Texas Instruments radarsΒΆ

Since we used these radars for data capturing and analysis, we need to give necessary information on how to use these radars with PyRAPID.

There are many versions of the inegrated radars by TI, which are supporing different features. Some of them, like AWR1443 and AWR1642, have on-chip processors enabling users to implement an embedded radar system. However, it is not useful for the system development stage since it requires to determine the memory allocation strategies and know DSP architectures, which take time to understand them. And if one knows them, it is only useful for working with TI radars and it is a headache to move to another radar. Nevertheless, there are many demos available by TI either developed fully on the chip or partially on the chip and PC (see here).
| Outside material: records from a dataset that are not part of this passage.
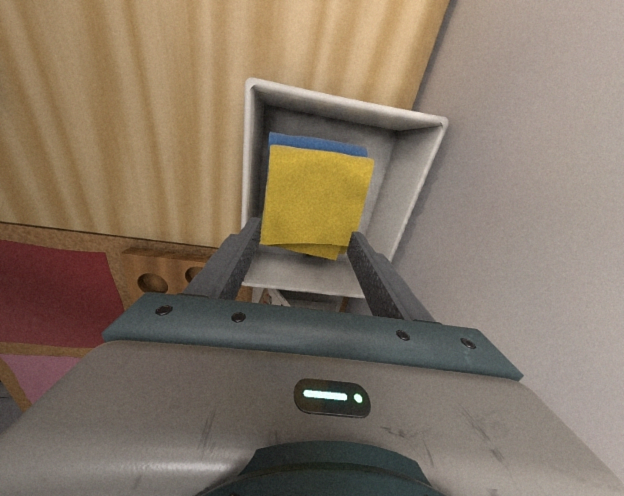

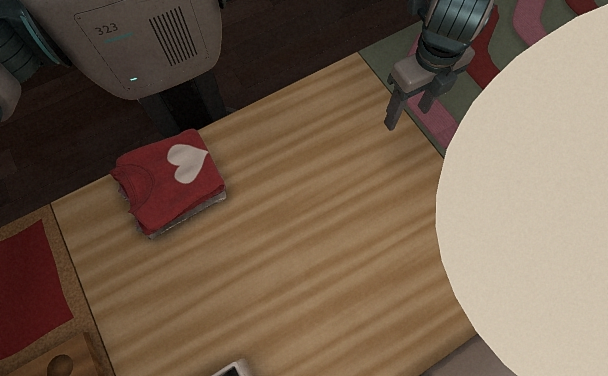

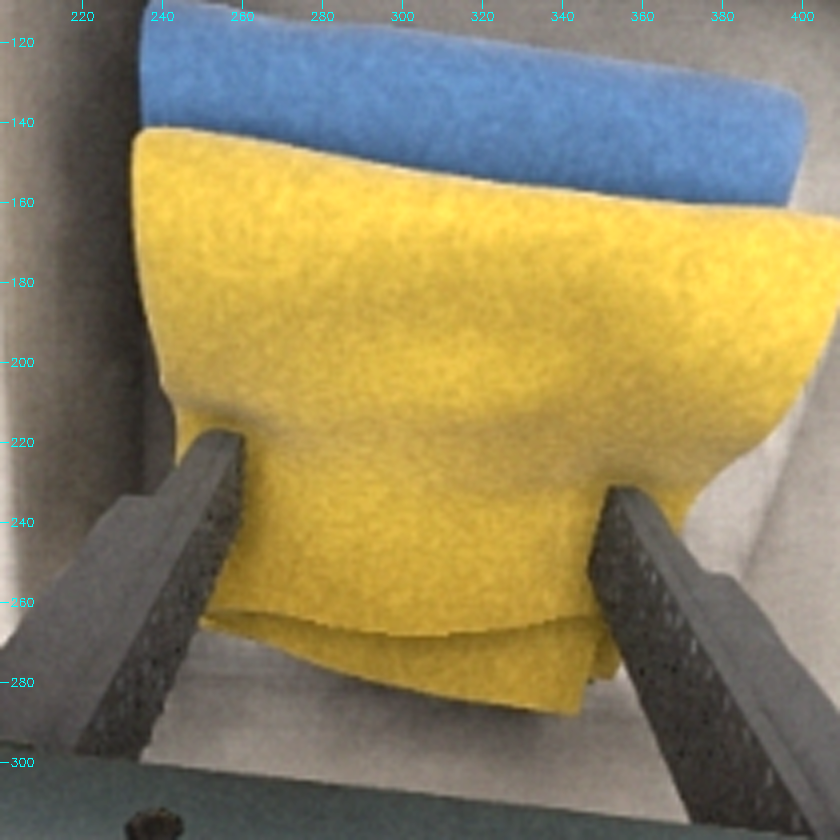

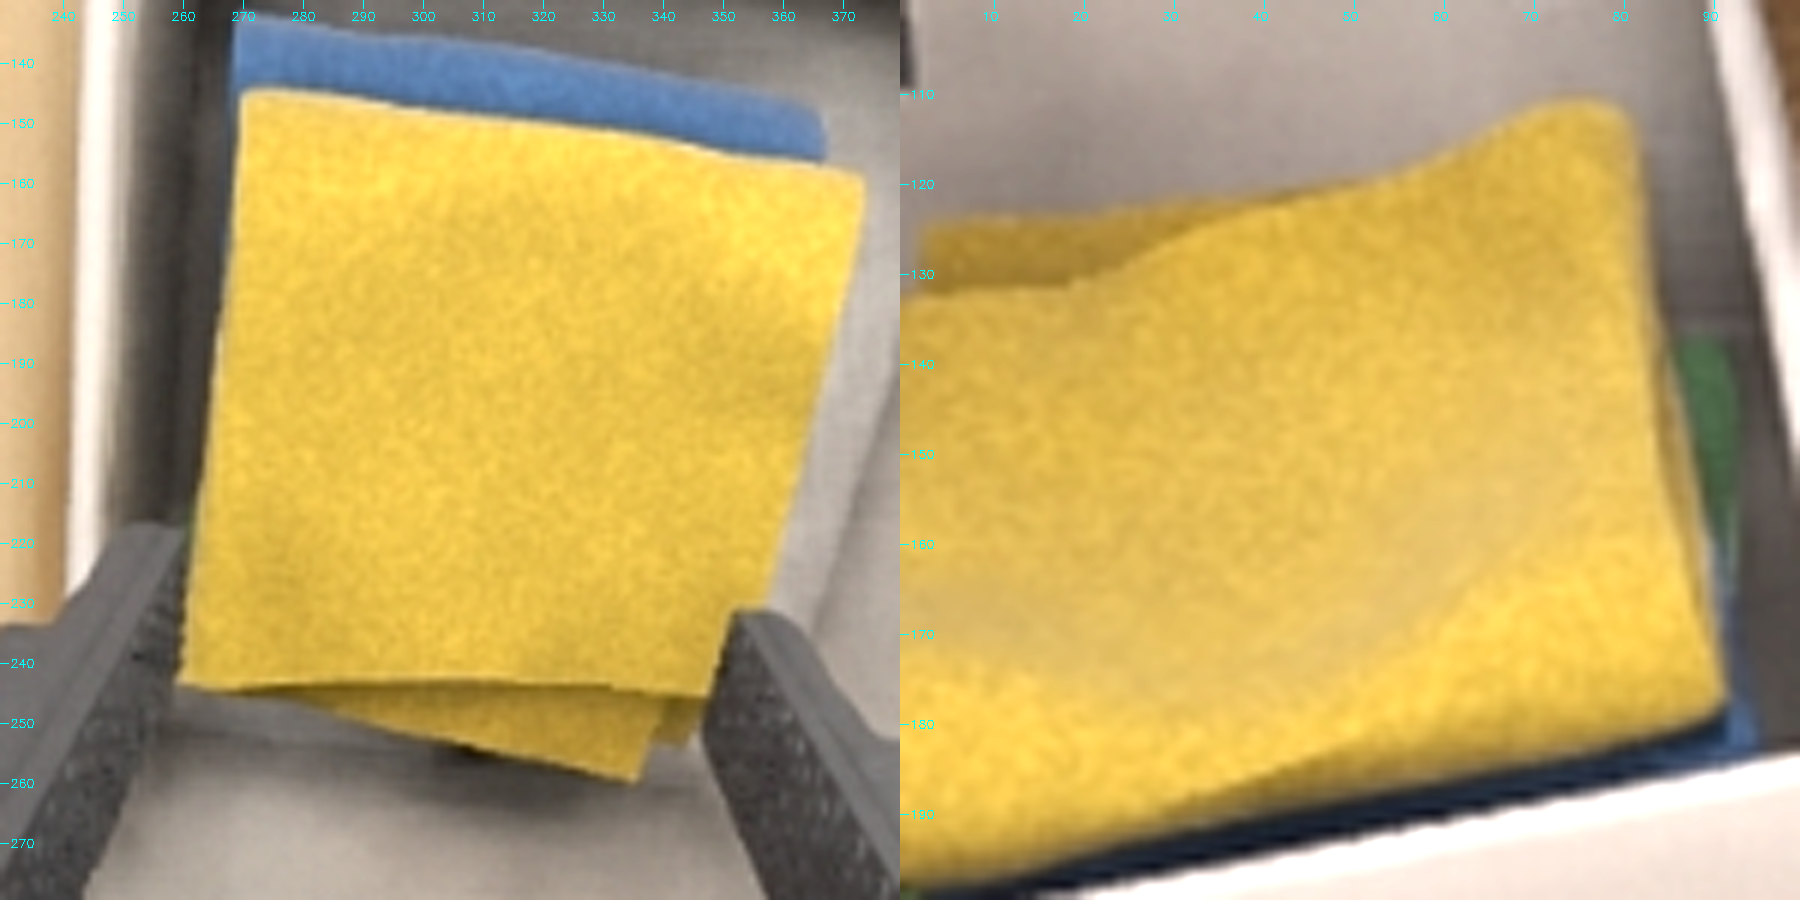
In contrast, PyRAPID provides a fast and efficient algorithm implementation just using Python. The following figure shows connections for capture raw radar data from Gigabit Ethernet. See examples in Code Examples for PyRAPID for dumping raw radar data into a binary file.

figs/TI_connection.jpg

The user application determines FMCW configuration parameters. Important parameters are (see definitions in Chirp programming):

  • Frequency slope

  • chirp ramp end time

  • idle time

  • Sampling rate

  • Number of ADC samples in a chirp

  • ADC start time

  • Frame period

  • Number of chirps in a frame per Tx channel

Define Profile, Chirp, and Frame configurations for the application using classes in Defining TI FMCW parameters in order to get valid values of range/Doppler or velocity/angle for that configuration.

Note

Currently, in order to capture the data directly from Ethernet, you must run and configure the radar via mmwave studio software, and before connecting to DCA1000 board, PyRAPID should connect to the ethernet. Then, you can trigger the frame (see Code Examples for PyRAPID).